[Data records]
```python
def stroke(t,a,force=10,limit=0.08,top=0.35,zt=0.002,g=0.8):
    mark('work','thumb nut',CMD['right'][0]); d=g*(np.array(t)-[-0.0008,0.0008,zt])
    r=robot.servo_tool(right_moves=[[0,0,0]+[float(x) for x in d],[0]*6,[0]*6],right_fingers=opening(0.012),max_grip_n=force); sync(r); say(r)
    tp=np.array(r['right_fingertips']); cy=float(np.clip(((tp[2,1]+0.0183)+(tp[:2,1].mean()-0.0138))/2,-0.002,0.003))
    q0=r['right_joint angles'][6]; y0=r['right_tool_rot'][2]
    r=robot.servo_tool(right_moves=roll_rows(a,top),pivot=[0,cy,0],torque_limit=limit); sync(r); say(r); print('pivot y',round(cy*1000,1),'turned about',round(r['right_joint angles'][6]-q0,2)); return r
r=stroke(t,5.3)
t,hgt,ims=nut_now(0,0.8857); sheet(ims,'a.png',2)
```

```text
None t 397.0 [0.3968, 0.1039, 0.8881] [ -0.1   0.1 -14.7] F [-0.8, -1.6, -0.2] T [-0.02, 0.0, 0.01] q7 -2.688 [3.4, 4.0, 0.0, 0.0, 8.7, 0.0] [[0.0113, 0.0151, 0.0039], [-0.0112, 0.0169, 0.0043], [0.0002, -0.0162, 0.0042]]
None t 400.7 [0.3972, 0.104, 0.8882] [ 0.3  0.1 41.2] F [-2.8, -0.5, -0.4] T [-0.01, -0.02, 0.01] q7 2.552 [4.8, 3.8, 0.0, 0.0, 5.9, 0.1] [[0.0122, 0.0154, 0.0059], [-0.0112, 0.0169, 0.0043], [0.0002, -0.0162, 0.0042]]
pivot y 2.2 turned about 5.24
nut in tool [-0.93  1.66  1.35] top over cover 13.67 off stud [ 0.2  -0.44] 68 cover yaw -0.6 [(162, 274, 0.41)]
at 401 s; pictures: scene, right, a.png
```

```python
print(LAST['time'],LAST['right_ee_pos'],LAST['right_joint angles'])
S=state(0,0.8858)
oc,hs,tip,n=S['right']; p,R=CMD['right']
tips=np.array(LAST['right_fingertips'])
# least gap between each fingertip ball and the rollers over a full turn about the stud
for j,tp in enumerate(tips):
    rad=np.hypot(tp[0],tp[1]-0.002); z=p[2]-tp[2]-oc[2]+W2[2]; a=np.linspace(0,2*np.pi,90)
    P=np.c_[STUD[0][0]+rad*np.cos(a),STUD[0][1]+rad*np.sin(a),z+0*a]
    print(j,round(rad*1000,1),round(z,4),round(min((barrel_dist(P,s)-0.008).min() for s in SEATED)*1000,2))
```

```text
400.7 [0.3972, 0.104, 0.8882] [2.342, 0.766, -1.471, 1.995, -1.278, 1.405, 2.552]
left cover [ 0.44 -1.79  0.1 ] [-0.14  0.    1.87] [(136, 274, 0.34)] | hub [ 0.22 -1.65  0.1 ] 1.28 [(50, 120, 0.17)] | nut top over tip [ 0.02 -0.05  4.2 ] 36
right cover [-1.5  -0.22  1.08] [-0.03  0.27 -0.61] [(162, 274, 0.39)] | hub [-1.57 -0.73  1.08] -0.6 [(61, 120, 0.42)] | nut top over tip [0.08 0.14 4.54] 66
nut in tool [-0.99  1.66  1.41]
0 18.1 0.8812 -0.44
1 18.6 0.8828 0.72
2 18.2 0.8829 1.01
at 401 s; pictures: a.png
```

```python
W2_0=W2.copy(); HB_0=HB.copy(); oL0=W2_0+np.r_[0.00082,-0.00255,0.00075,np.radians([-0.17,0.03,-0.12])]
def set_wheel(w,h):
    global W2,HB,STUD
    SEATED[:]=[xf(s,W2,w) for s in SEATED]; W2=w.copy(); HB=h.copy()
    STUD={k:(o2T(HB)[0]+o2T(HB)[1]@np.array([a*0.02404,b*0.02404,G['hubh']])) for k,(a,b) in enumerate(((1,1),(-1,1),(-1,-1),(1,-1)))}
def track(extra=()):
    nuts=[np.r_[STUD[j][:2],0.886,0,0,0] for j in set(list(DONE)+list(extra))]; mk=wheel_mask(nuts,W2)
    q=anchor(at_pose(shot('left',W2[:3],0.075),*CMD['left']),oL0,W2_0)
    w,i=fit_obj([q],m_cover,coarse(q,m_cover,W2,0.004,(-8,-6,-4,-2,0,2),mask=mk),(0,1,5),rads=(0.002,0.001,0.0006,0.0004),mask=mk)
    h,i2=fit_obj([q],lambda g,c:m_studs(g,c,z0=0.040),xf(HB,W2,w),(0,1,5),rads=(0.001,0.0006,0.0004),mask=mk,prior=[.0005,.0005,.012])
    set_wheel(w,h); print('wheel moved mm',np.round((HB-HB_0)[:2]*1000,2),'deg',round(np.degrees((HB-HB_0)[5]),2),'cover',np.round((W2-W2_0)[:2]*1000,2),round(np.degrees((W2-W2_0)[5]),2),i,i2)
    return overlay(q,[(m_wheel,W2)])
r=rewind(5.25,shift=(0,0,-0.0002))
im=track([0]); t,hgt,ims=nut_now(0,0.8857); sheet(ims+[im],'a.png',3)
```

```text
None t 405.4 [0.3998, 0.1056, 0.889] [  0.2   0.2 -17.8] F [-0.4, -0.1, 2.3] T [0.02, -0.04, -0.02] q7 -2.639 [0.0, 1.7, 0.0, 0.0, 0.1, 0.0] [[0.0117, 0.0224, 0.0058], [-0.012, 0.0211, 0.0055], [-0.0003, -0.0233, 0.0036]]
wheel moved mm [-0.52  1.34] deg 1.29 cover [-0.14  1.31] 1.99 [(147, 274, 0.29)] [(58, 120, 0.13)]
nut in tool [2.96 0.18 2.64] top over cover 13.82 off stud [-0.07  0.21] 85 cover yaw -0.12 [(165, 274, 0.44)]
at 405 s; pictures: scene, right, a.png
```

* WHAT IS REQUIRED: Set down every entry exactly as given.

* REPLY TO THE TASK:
```python
def stroke(t,a,force=10,limit=0.08,top=0.35,zt=0.002,g=0.8):
    mark('work','thumb nut',CMD['right'][0]); d=g*(np.array(t)-[-0.0008,0.0008,zt])
    r=robot.servo_tool(right_moves=[[0,0,0]+[float(x) for x in d],[0]*6,[0]*6],right_fingers=opening(0.012),max_grip_n=force); sync(r); say(r)
    tp=np.array(r['right_fingertips']); cy=float(np.clip(((tp[2,1]+0.0183)+(tp[:2,1].mean()-0.0138))/2,-0.002,0.003))
    q0=r['right_joint angles'][6]; y0=r['right_tool_rot'][2]
    r=robot.servo_tool(right_moves=roll_rows(a,top),pivot=[0,cy,0],torque_limit=limit); sync(r); say(r); print('pivot y',round(cy*1000,1),'turned about',round(r['right_joint angles'][6]-q0,2)); return r
r=stroke(t,5.3)
t,hgt,ims=nut_now(0,0.8857); sheet(ims,'a.png',2)
```

```text
None t 397.0 [0.3968, 0.1039, 0.8881] [ -0.1   0.1 -14.7] F [-0.8, -1.6, -0.2] T [-0.02, 0.0, 0.01] q7 -2.688 [3.4, 4.0, 0.0, 0.0, 8.7, 0.0] [[0.0113, 0.0151, 0.0039], [-0.0112, 0.0169, 0.0043], [0.0002, -0.0162, 0.0042]]
None t 400.7 [0.3972, 0.104, 0.8882] [ 0.3  0.1 41.2] F [-2.8, -0.5, -0.4] T [-0.01, -0.02, 0.01] q7 2.552 [4.8, 3.8, 0.0, 0.0, 5.9, 0.1] [[0.0122, 0.0154, 0.0059], [-0.0112, 0.0169, 0.0043], [0.0002, -0.0162, 0.0042]]
pivot y 2.2 turned about 5.24
nut in tool [-0.93  1.66  1.35] top over cover 13.67 off stud [ 0.2  -0.44] 68 cover yaw -0.6 [(162, 274, 0.41)]
at 401 s; pictures: scene, right, a.png
```

```python
print(LAST['time'],LAST['right_ee_pos'],LAST['right_joint angles'])
S=state(0,0.8858)
oc,hs,tip,n=S['right']; p,R=CMD['right']
tips=np.array(LAST['right_fingertips'])
# least gap between each fingertip ball and the rollers over a full turn about the stud
for j,tp in enumerate(tips):
    rad=np.hypot(tp[0],tp[1]-0.002); z=p[2]-tp[2]-oc[2]+W2[2]; a=np.linspace(0,2*np.pi,90)
    P=np.c_[STUD[0][0]+rad*np.cos(a),STUD[0][1]+rad*np.sin(a),z+0*a]
    print(j,round(rad*1000,1),round(z,4),round(min((barrel_dist(P,s)-0.008).min() for s in SEATED)*1000,2))
```

```text
400.7 [0.3972, 0.104, 0.8882] [2.342, 0.766, -1.471, 1.995, -1.278, 1.405, 2.552]
left cover [ 0.44 -1.79  0.1 ] [-0.14  0.    1.87] [(136, 274, 0.34)] | hub [ 0.22 -1.65  0.1 ] 1.28 [(50, 120, 0.17)] | nut top over tip [ 0.02 -0.05  4.2 ] 36
right cover [-1.5  -0.22  1.08] [-0.03  0.27 -0.61] [(162, 274, 0.39)] | hub [-1.57 -0.73  1.08] -0.6 [(61, 120, 0.42)] | nut top over tip [0.08 0.14 4.54] 66
nut in tool [-0.99  1.66  1.41]
0 18.1 0.8812 -0.44
1 18.6 0.8828 0.72
2 18.2 0.8829 1.01
at 401 s; pictures: a.png
```

```python
W2_0=W2.copy(); HB_0=HB.copy(); oL0=W2_0+np.r_[0.00082,-0.00255,0.00075,np.radians([-0.17,0.03,-0.12])]
def set_wheel(w,h):
    global W2,HB,STUD
    SEATED[:]=[xf(s,W2,w) for s in SEATED]; W2=w.copy(); HB=h.copy()
    STUD={k:(o2T(HB)[0]+o2T(HB)[1]@np.array([a*0.02404,b*0.02404,G['hubh']])) for k,(a,b) in enumerate(((1,1),(-1,1),(-1,-1),(1,-1)))}
def track(extra=()):
    nuts=[np.r_[STUD[j][:2],0.886,0,0,0] for j in set(list(DONE)+list(extra))]; mk=wheel_mask(nuts,W2)
    q=anchor(at_pose(shot('left',W2[:3],0.075),*CMD['left']),oL0,W2_0)
    w,i=fit_obj([q],m_cover,coarse(q,m_cover,W2,0.004,(-8,-6,-4,-2,0,2),mask=mk),(0,1,5),rads=(0.002,0.001,0.0006,0.0004),mask=mk)
    h,i2=fit_obj([q],lambda g,c:m_studs(g,c,z0=0.040),xf(HB,W2,w),(0,1,5),rads=(0.001,0.0006,0.0004),mask=mk,prior=[.0005,.0005,.012])
    set_wheel(w,h); print('wheel moved mm',np.round((HB-HB_0)[:2]*1000,2),'deg',round(np.degrees((HB-HB_0)[5]),2),'cover',np.round((W2-W2_0)[:2]*1000,2),round(np.degrees((W2-W2_0)[5]),2),i,i2)
    return overlay(q,[(m_wheel,W2)])
r=rewind(5.25,shift=(0,0,-0.0002))
im=track([0]); t,hgt,ims=nut_now(0,0.8857); sheet(ims+[im],'a.png',3)
```

```text
None t 405.4 [0.3998, 0.1056, 0.889] [  0.2   0.2 -17.8] F [-0.4, -0.1, 2.3] T [0.02, -0.04, -0.02] q7 -2.639 [0.0, 1.7, 0.0, 0.0, 0.1, 0.0] [[0.0117, 0.0224, 0.0058], [-0.012, 0.0211, 0.0055], [-0.0003, -0.0233, 0.0036]]
wheel moved mm [-0.52  1.34] deg 1.29 cover [-0.14  1.31] 1.99 [(147, 274, 0.29)] [(58, 120, 0.13)]
nut in tool [2.96 0.18 2.64] top over cover 13.82 off stud [-0.07  0.21] 85 cover yaw -0.12 [(165, 274, 0.44)]
at 405 s; pictures: scene, right, a.png
```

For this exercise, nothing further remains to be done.